By Abdulwasiu Yomi Alimi Co-founder/CEO glofarm
There’s an old saying in agriculture: “The farther you are from the soil, the richer you become; the closer you are, the poorer you get.”
At first glance, it seems true. In many markets, farmers earn the least while middlemen, processors, exporters, and retailers capture the bigger profits. But this is not the full story — and it doesn’t have to be the farmer’s reality.
Why Farmers Often Earn the Least
In most food systems, raw produce is sold at low prices. Without access to storage, processing, branding, or direct markets, farmers are forced to sell quickly and cheaply, especially when produce is perishable. As a result, they remain at the lowest point in the value chain.

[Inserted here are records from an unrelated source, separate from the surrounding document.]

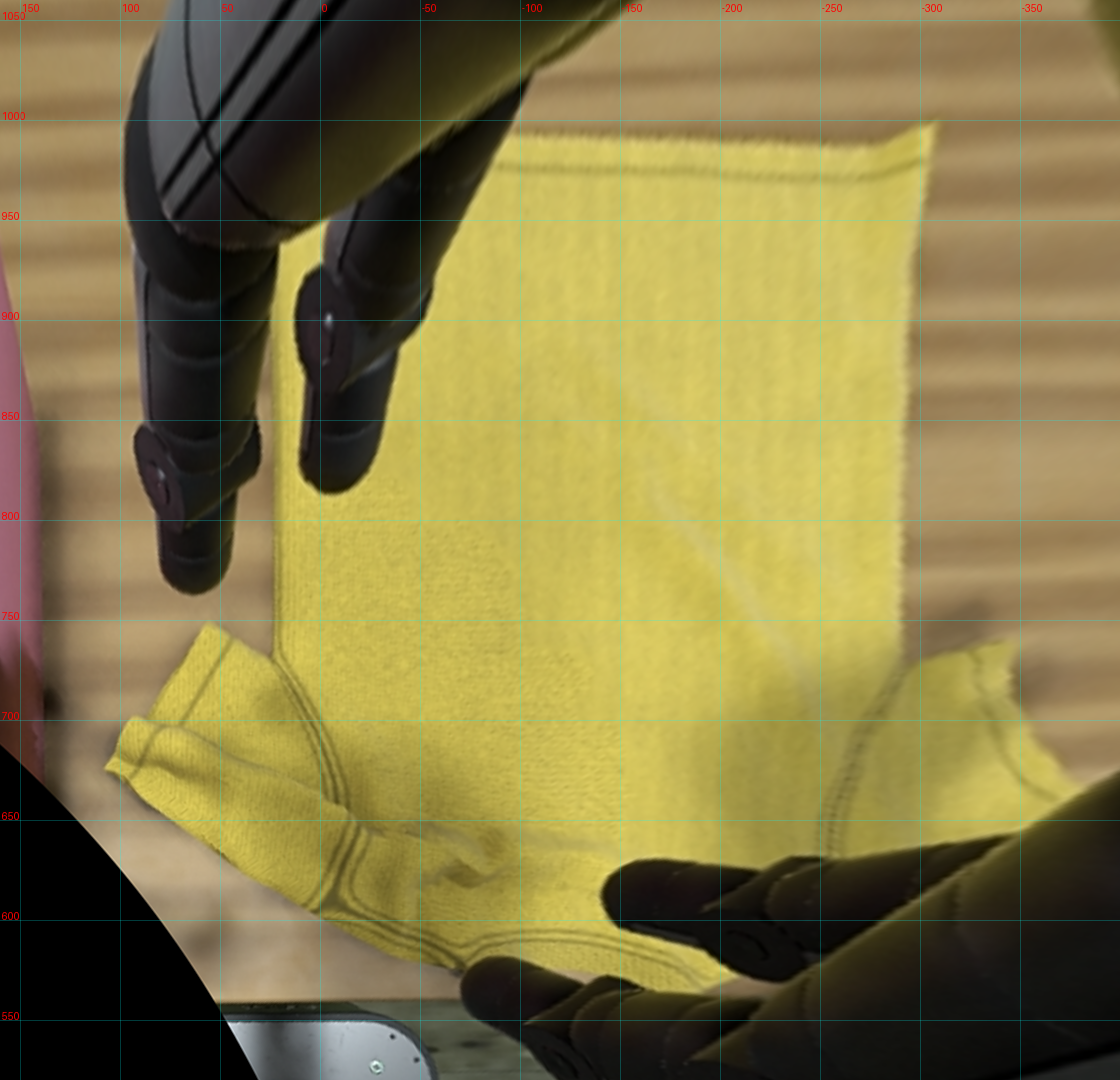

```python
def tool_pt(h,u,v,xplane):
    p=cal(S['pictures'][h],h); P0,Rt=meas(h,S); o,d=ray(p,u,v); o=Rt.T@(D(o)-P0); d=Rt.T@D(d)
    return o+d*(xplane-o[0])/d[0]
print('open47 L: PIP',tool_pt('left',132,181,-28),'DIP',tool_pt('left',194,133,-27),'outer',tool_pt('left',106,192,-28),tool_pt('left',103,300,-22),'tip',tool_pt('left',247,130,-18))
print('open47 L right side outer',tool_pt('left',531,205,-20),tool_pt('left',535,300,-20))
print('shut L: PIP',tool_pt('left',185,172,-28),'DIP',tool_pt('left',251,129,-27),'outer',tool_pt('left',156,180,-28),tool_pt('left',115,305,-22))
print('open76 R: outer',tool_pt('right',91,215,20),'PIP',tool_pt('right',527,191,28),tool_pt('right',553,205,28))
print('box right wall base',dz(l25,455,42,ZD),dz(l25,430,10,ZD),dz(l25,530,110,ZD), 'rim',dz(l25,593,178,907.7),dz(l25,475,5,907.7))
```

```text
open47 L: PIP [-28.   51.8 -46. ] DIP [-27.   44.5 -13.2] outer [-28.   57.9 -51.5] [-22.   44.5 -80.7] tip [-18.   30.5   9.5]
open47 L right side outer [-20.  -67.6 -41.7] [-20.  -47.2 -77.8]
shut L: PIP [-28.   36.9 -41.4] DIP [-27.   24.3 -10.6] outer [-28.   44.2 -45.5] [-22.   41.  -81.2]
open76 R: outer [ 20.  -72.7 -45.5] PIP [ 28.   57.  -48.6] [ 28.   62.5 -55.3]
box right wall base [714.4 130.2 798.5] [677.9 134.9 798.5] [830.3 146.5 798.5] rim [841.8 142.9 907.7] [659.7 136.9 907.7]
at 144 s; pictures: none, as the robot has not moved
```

Following the Money in Agriculture
At glofarm, we analysed the agricultural value chain and found that profit margins grow the farther you move up the chain — not away from the soil, but away from low-value activities.
From our findings:
- Farming (raw produce) can yield around 5% margin per unit sold.
- Processing, branding, and retail can push margins above 30–40%.
- The real wealth lies in integrating production with higher-value activities.
Breaking the Myth
It’s not your proximity to the soil that limits wealth — it’s your proximity to low-value positions in the chain. The moment a farmer invests in processing, branding, export, or direct-to-consumer sales, the game changes.
In other words:
Poor farmers sell crops. Wealthy farmers sell products, experiences, and brands.
The Way Forward for Farmers
- Think Beyond the Farm Gate – Explore processing and packaging.
- Invest in Storage – Extend shelf life, avoid distress sales.
- Build a Brand – People pay for trust, quality, and story.
- Find Niche Markets – Premium, export, or health-focused segments.
The future of farming belongs to those who see themselves not just as growers, but as agri-entrepreneurs. The soil can still make you rich — if you own more than the harvest.